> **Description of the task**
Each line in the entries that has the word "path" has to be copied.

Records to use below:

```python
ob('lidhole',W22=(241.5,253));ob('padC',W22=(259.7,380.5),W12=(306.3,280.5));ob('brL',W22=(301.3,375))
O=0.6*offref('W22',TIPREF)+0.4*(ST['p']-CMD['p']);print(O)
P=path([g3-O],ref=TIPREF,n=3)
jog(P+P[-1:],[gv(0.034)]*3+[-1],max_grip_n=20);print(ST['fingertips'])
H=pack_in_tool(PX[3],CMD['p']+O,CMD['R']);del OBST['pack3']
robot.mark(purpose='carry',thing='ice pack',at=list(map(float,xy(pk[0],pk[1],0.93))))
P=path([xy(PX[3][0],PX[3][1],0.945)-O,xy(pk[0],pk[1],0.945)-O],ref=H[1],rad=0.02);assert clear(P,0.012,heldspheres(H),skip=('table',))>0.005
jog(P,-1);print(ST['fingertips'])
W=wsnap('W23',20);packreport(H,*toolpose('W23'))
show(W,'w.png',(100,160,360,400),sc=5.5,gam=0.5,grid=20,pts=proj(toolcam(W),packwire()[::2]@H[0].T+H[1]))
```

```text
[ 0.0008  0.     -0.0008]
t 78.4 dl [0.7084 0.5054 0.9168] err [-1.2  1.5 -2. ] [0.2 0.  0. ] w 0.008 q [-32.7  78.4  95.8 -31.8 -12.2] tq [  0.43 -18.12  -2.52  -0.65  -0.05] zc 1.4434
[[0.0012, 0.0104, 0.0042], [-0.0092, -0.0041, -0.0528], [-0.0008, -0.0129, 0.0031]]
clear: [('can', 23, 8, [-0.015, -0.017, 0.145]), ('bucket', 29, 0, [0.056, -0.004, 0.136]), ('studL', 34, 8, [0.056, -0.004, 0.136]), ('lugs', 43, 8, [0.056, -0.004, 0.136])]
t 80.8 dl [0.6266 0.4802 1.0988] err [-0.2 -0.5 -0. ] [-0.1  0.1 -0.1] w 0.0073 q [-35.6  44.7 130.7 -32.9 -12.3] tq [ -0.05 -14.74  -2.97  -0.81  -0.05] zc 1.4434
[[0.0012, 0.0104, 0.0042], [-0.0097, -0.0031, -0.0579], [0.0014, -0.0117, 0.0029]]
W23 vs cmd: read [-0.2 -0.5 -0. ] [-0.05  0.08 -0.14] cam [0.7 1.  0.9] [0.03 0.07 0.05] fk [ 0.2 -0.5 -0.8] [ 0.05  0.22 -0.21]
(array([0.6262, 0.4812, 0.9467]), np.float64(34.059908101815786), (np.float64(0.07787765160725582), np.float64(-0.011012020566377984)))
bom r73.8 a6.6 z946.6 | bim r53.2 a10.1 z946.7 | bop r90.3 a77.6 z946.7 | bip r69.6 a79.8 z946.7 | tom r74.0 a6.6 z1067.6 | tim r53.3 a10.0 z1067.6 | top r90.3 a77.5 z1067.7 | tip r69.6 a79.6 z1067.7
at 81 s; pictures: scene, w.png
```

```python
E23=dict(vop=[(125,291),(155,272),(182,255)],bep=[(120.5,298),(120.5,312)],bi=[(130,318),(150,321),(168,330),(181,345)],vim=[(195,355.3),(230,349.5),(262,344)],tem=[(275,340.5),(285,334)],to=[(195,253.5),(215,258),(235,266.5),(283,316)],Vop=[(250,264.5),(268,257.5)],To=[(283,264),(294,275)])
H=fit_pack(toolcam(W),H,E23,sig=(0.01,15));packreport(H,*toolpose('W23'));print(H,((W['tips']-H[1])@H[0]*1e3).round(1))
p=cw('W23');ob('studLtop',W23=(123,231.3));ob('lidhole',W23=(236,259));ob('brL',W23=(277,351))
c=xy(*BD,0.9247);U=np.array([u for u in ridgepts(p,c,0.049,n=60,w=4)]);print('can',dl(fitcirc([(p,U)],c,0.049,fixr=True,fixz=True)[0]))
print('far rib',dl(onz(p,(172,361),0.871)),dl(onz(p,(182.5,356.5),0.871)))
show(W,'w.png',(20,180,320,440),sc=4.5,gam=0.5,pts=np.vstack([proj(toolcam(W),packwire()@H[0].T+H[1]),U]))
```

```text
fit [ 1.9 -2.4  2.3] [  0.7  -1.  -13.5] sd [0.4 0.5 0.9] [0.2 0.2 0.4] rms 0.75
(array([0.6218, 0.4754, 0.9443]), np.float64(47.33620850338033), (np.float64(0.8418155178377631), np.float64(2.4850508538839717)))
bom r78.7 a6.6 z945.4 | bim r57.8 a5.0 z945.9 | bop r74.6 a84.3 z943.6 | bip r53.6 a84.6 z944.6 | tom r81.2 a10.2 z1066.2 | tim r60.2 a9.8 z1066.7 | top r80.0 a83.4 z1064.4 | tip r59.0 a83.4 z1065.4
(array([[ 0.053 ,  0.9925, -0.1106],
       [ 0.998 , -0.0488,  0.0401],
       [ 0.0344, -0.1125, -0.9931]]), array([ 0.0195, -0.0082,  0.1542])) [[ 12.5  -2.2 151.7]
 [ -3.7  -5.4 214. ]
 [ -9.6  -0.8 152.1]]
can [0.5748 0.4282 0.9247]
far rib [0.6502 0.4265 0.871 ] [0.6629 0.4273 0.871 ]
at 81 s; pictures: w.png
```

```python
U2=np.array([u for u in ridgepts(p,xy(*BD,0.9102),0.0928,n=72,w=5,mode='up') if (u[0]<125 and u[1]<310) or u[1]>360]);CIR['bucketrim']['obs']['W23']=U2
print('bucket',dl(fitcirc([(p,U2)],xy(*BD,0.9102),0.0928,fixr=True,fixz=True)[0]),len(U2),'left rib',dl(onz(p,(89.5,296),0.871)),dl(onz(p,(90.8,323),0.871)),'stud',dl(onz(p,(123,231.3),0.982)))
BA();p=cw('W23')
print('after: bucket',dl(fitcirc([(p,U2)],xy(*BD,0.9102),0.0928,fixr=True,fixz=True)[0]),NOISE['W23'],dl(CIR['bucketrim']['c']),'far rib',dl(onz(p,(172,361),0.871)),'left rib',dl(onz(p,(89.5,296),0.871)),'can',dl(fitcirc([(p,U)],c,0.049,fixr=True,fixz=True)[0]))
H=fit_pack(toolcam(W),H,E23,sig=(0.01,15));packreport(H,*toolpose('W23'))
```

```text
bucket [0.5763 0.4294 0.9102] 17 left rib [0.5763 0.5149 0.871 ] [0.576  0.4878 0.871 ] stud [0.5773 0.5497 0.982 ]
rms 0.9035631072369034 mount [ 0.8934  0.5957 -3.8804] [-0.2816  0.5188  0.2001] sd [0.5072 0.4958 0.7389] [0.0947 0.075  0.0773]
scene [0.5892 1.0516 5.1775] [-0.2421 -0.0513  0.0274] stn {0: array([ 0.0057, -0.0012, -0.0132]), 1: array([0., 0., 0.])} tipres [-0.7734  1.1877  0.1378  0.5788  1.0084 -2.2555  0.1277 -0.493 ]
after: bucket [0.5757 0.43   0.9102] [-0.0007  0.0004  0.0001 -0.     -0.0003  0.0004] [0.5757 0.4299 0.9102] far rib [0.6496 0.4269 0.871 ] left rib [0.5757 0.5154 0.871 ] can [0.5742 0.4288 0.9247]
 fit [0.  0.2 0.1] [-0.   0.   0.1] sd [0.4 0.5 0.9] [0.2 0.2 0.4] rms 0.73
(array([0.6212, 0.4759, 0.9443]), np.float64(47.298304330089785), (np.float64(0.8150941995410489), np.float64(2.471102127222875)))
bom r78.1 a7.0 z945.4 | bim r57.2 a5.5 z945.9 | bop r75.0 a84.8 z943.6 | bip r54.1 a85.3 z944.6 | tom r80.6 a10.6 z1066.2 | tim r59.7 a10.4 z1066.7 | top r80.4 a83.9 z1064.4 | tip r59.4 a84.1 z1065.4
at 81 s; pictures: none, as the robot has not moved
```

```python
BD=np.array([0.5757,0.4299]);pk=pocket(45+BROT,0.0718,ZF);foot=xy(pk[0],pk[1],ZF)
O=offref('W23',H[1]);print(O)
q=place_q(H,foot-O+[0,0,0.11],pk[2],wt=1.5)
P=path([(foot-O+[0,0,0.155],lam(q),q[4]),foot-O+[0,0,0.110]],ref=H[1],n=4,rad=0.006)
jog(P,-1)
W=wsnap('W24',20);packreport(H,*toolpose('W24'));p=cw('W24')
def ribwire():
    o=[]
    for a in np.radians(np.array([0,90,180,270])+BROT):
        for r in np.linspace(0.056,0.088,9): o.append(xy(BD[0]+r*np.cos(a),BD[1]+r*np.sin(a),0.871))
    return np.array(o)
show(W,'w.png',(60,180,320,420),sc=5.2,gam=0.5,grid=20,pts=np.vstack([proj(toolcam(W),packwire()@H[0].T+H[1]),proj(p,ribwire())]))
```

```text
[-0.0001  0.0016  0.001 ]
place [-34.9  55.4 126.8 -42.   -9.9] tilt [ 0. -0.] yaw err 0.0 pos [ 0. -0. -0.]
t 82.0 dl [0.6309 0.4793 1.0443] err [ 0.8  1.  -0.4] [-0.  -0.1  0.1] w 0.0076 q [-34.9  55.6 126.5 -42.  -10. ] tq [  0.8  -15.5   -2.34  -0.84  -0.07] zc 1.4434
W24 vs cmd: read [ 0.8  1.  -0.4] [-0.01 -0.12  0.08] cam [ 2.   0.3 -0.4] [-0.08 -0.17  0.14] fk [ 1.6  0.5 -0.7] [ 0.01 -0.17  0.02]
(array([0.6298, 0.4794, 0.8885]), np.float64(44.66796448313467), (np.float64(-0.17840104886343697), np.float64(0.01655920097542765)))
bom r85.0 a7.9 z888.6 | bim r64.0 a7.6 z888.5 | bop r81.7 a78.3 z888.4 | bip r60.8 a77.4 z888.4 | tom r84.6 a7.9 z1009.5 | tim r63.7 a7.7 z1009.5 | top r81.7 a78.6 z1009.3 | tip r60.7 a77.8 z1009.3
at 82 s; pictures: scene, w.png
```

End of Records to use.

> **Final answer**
P=path([g3-O],ref=TIPREF,n=3)
P=path([xy(PX[3][0],PX[3][1],0.945)-O,xy(pk[0],pk[1],0.945)-O],ref=H[1],rad=0.02);assert clear(P,0.012,heldspheres(H),skip=('table',))>0.005
P=path([(foot-O+[0,0,0.155],lam(q),q[4]),foot-O+[0,0,0.110]],ref=H[1],n=4,rad=0.006)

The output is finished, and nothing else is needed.